The multidisciplinary challenges of F1, especially with the sweeping 2026 regulations, make academic collaboration indispensable. Universities bring specialized research capabilities that align perfectly with F1's need for rapid advancements - whether it's optimizing race strategies or innovating with sustainable fuels.
These partnerships also help bridge the gap between theory and practice. Former F1 engineers who transition into academia enrich educational programs with real-world insights, ensuring that graduates are ready to make an immediate impact in the industry.
As F1 becomes increasingly reliant on synthetic fuels and advanced materials science, the stakes have never been higher. Teams with strong academic alliances are better positioned to navigate these technological challenges. In a sport where even the smallest gains can determine victory, these collaborations are proving to be a crucial advantage.
FAQs
What do F1 teams gain from university partnerships?

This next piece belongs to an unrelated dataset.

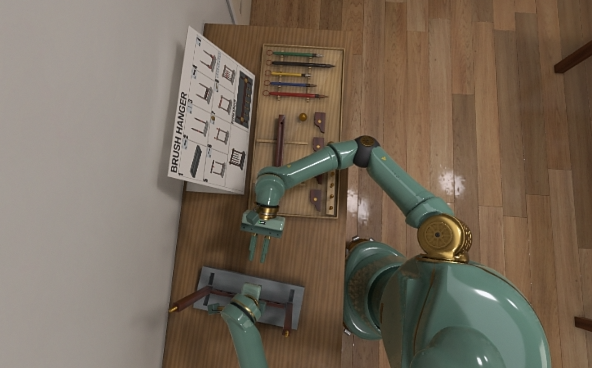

F1 teams collaborate with universities to tap into specialized knowledge, cutting-edge research, and highly skilled talent - key ingredients for thriving in the fiercely competitive world of Formula One engineering. These partnerships address complex challenges such as improving aerodynamics, adapting to new regulations, and innovating with materials. Through academic research, teams boost car performance and maintain their edge in the sport's constantly shifting technical arena.
How do teams share data without risking secrets?
F1 teams go to great lengths to protect their innovations. They keep development processes in-house and follow strict regulations to avoid leaks. When working with external partners, teams rely on controlled environments, such as on-site labs, to safeguard their intellectual property. Additionally, the FIA enforces financial rules and reporting standards that balance confidentiality with necessary information sharing. For a deeper dive into how these measures shape the sport, F1 Briefing provides detailed analysis.
How can students use Formula Student to get hired?
Students can use Formula Student as a stepping stone to land roles with Formula One teams. This competition offers a chance to gain real-world engineering experience in environments that mirror professional standards. By designing, building, and testing race cars, participants demonstrate their technical skills and ability to work as part of a team - two traits highly valued by F1 teams when recruiting fresh talent.